4. Prestige and Status in South East Africa[264]
In no other land under the British flag, except, perhaps, in the Far East, certainly in none of the great self-governing colonies with which we rank ourselves, is the position of white man qua white man so high, his status so impugnable, as in South East Africa. Differing in much else, the race instinct binds the whites together to demand recognition as a member of the ruling and inviolable caste, even for the poorest, the degraded of their race. And this position connotes freedom from all manual and menial toil; without hesitation the white man demands this freedom, without question the black man accedes and takes up the burden, obeying the race command of one who may be his personal inferior. It is difficult to convey to one who has never known this distinction the way in which the very atmosphere is charged with it in South East Africa. A white oligarchy, every member of the race an aristocrat; a black proletariat, every member of the race a server; the line of cleavage as clear and deep as the colours. The less able and vigorous of our race, thus protected, find here an ease, a comfort, a recognition to which their personal worth would never entitle them in a homogeneous white population.

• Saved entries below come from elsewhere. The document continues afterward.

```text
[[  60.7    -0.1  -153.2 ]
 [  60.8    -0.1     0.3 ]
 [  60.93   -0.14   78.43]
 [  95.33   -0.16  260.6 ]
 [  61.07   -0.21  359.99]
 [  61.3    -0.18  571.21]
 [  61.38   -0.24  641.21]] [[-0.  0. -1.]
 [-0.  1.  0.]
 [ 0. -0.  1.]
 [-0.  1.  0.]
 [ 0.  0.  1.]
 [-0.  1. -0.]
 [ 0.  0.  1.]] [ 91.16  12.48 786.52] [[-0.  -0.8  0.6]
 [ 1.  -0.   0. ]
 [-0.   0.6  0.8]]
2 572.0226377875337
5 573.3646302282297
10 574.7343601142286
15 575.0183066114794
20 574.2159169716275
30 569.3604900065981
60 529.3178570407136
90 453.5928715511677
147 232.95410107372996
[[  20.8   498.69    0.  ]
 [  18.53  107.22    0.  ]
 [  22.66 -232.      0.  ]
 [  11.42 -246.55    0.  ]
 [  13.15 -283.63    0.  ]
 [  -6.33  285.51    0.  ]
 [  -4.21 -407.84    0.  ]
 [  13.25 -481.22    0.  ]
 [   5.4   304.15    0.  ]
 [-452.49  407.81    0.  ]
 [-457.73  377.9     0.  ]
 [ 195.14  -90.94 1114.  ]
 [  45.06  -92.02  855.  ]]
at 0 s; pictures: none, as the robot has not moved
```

When uncontaminated by contact with the lower forms of our civilization, the native is courteous and polite. Even today, changed for the worse as he is declared to be by most authorities, a European could ride or walk alone, unarmed even with a switch, all through the locations of Natal and Zululand, scores of miles away from the house of any white man, and receive nothing but courteous deference from the natives. If he met, as he certainly would, troops of young men, dressed in all their barbaric finery, going to wedding or dance, armed with sticks and shields, full of hot young blood, they would still stand out of the narrow path, giving to the white man the right of way and saluting as he passed. I have thus travelled alone all over South East Africa, among thousands of blacks and never a white man near, and I cannot remember the natives, even if met in scores or hundreds, ever disputing the way for a moment. All over Africa, winding and zigzagging over hill and dale, over grassland and through forest, from kraal to kraal, and tribe to tribe, go the paths of the natives. In these narrow paths worn in the grass by the feet of the passers, you could travel from Natal to Benguela and back again to Mombasa. Only wide enough for one to travel thereon, if opposite parties meet one must give way; cheerfully, courteously, without cringing, often with respectful salute, does the native stand on one side allowing the white man to pass. One accepts it without thought; it is the expected, but if pondered upon it is suggestive of much.
5. Taboo[265]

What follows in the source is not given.